McDonald's to Stress Low Prices Amid Slow Sales

NEW YORK -- McDonald's Corp. plans to be more aggressive in advertising low prices following a troubled third quarter, in which earnings fell 3.5 percent, reports the Wall Street Journal. The larger-than-expected drop is due to a sluggish economy and disappointing marketing campaign, and sales and earnings are expected to "remain pressured" over the next few quarters, according to the report.

"We face softening demand, heightened competition and rising costs in many of our markets," stated Chief Financial Officer Pete Bensen.
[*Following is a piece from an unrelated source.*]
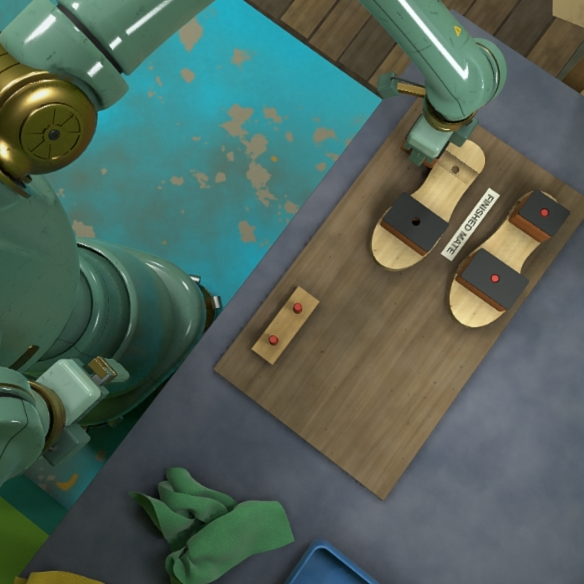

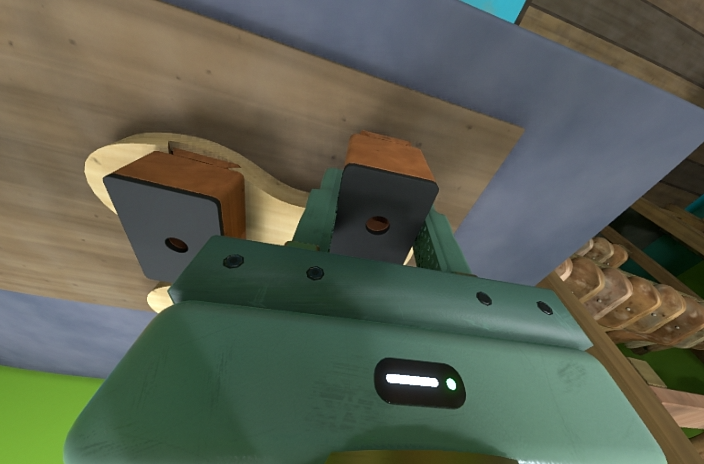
The fast food giant is reportedly struggling more now than it did three years ago because the economic downturn is more widespread and its competition is working harder to catch up. Additionally, customers tend to order fewer extras such as drinks, desserts, and premium items, which have higher profit margins. Consumers also go out to eat less frequently.

Chief Executive Don Thompson stated that McDonald's focus on promoting higher-priced "Extra Value Menu" instead of the "Dollar Menu" within the U.S. did not "resonate as strongly" with customers.
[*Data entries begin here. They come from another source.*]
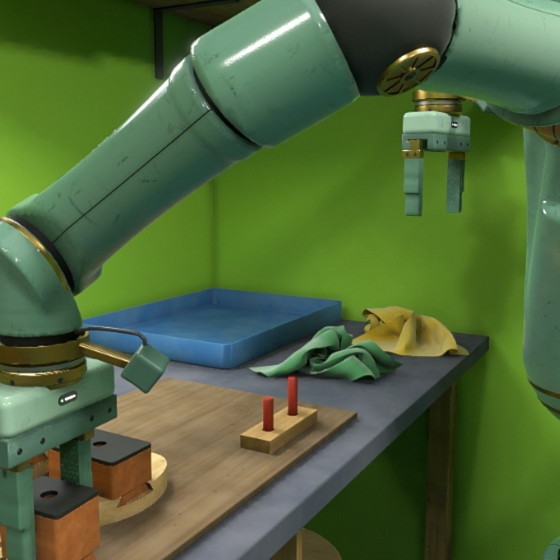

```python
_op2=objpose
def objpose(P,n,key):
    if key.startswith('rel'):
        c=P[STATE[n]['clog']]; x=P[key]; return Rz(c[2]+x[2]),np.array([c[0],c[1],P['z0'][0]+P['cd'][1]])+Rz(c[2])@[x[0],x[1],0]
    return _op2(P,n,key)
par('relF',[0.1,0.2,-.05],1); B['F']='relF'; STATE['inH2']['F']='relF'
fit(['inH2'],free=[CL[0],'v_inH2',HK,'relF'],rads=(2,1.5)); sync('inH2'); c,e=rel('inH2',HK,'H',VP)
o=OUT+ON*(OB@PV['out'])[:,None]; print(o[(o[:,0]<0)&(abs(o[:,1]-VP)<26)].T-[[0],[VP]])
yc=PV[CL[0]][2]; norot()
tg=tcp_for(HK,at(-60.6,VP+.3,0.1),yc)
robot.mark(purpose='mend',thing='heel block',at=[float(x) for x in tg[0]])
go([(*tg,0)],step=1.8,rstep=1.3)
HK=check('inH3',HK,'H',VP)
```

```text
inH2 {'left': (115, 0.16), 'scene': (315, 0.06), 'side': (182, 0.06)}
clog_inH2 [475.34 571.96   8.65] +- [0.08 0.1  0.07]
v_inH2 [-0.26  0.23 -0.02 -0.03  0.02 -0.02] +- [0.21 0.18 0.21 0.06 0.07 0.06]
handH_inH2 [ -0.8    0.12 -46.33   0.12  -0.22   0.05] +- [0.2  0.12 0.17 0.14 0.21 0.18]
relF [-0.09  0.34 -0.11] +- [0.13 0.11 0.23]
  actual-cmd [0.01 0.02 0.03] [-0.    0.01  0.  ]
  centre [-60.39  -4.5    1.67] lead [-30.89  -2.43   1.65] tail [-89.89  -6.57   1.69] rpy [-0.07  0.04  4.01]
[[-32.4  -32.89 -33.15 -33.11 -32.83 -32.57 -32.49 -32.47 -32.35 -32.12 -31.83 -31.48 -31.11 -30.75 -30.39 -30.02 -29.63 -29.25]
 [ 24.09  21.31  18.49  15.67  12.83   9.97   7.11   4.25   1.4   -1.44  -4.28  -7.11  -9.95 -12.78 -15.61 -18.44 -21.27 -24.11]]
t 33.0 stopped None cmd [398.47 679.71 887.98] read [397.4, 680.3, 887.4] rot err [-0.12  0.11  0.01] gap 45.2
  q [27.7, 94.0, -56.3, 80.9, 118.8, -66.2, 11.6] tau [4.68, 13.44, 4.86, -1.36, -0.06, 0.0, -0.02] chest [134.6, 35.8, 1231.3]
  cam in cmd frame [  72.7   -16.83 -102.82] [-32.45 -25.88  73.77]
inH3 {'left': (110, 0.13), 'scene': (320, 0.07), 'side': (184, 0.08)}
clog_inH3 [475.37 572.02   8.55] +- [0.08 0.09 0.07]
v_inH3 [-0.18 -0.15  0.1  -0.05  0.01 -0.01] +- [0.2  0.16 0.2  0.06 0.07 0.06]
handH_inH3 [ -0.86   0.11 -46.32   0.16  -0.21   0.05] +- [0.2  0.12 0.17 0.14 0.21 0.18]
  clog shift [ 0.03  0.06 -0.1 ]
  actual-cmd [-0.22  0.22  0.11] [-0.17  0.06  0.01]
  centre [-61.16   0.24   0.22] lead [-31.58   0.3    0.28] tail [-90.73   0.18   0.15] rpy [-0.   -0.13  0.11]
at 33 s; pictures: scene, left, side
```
"We're going back to talk of the Dollar Menu," Thompson said.

McDonald's is losing momentum worldwide, and same-store sales have declined by the largest amounts since April 2003, according to Thompson. "It's been very rare that we've ever seen all of our major markets experiencing the impact of these kind of global economies at the same time," he noted.

However, the company expects sales for the whole quarter to improve, partially due to the December arrival of the popular McRib sandwich. Its goal is to gain more customer loyalty through lower prices, giving it a larger consumer base and more ability to raise prices when the economic outlook improves.

"Clearly, we'd love to be able to see more sales, and that will come in time, but right now it's about having more traffic and appealing to customers," Thompson said.

McDonald's reported a profit of $1.46 billion during Q3 2012, down from $1.51 billion during the same quarter one year earlier. Per-share profit slipped from $1.45 to $1.43 during the same time period, surprising analysts, the WSJ reported.